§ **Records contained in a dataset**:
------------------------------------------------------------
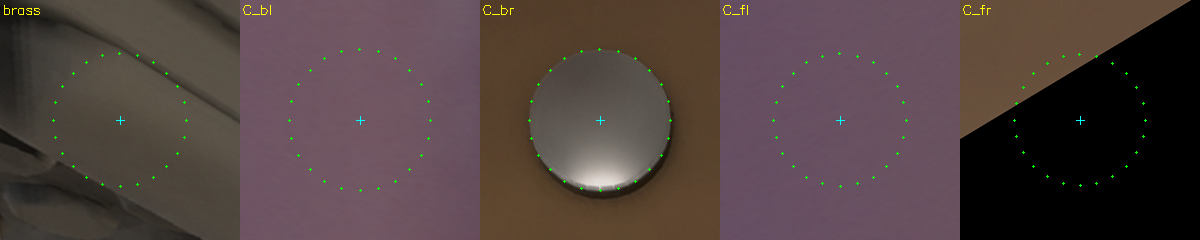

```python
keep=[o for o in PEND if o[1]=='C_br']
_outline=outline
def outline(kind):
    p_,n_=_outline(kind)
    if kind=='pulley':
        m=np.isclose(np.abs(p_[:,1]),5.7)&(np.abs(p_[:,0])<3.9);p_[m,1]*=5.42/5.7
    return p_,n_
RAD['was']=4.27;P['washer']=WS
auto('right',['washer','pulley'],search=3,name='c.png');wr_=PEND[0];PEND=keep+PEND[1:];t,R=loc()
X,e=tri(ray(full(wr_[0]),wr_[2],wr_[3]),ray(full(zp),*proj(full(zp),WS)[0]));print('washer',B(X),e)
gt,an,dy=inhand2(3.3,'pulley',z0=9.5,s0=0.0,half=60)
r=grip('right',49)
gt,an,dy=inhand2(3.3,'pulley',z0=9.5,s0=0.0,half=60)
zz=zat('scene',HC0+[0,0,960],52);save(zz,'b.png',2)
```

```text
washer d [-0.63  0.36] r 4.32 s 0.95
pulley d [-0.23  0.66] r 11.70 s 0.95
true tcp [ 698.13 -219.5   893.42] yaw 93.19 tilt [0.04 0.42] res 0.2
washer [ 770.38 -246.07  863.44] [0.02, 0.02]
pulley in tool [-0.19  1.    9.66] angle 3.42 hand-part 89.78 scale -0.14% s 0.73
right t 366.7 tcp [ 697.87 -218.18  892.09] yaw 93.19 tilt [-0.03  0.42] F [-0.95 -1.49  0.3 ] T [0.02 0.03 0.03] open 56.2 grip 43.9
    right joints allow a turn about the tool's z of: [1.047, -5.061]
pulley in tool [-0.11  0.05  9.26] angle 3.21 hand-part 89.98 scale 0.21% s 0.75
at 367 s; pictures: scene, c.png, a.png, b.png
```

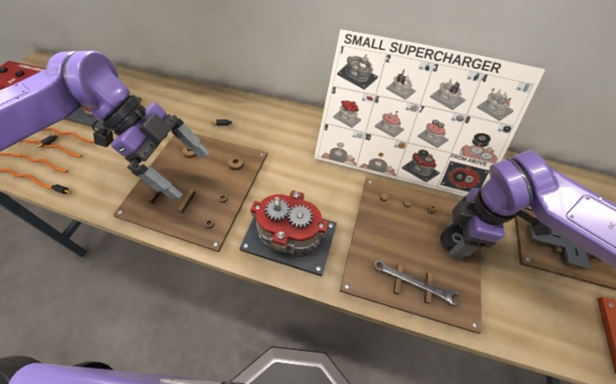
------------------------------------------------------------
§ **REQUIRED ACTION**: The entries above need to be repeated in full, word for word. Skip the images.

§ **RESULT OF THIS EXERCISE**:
```python
keep=[o for o in PEND if o[1]=='C_br']
_outline=outline
def outline(kind):
    p_,n_=_outline(kind)
    if kind=='pulley':
        m=np.isclose(np.abs(p_[:,1]),5.7)&(np.abs(p_[:,0])<3.9);p_[m,1]*=5.42/5.7
    return p_,n_
RAD['was']=4.27;P['washer']=WS
auto('right',['washer','pulley'],search=3,name='c.png');wr_=PEND[0];PEND=keep+PEND[1:];t,R=loc()
X,e=tri(ray(full(wr_[0]),wr_[2],wr_[3]),ray(full(zp),*proj(full(zp),WS)[0]));print('washer',B(X),e)
gt,an,dy=inhand2(3.3,'pulley',z0=9.5,s0=0.0,half=60)
r=grip('right',49)
gt,an,dy=inhand2(3.3,'pulley',z0=9.5,s0=0.0,half=60)
zz=zat('scene',HC0+[0,0,960],52);save(zz,'b.png',2)
```

```text
washer d [-0.63  0.36] r 4.32 s 0.95
pulley d [-0.23  0.66] r 11.70 s 0.95
true tcp [ 698.13 -219.5   893.42] yaw 93.19 tilt [0.04 0.42] res 0.2
washer [ 770.38 -246.07  863.44] [0.02, 0.02]
pulley in tool [-0.19  1.    9.66] angle 3.42 hand-part 89.78 scale -0.14% s 0.73
right t 366.7 tcp [ 697.87 -218.18  892.09] yaw 93.19 tilt [-0.03  0.42] F [-0.95 -1.49  0.3 ] T [0.02 0.03 0.03] open 56.2 grip 43.9
    right joints allow a turn about the tool's z of: [1.047, -5.061]
pulley in tool [-0.11  0.05  9.26] angle 3.21 hand-part 89.98 scale 0.21% s 0.75
at 367 s; pictures: scene, c.png, a.png, b.png
```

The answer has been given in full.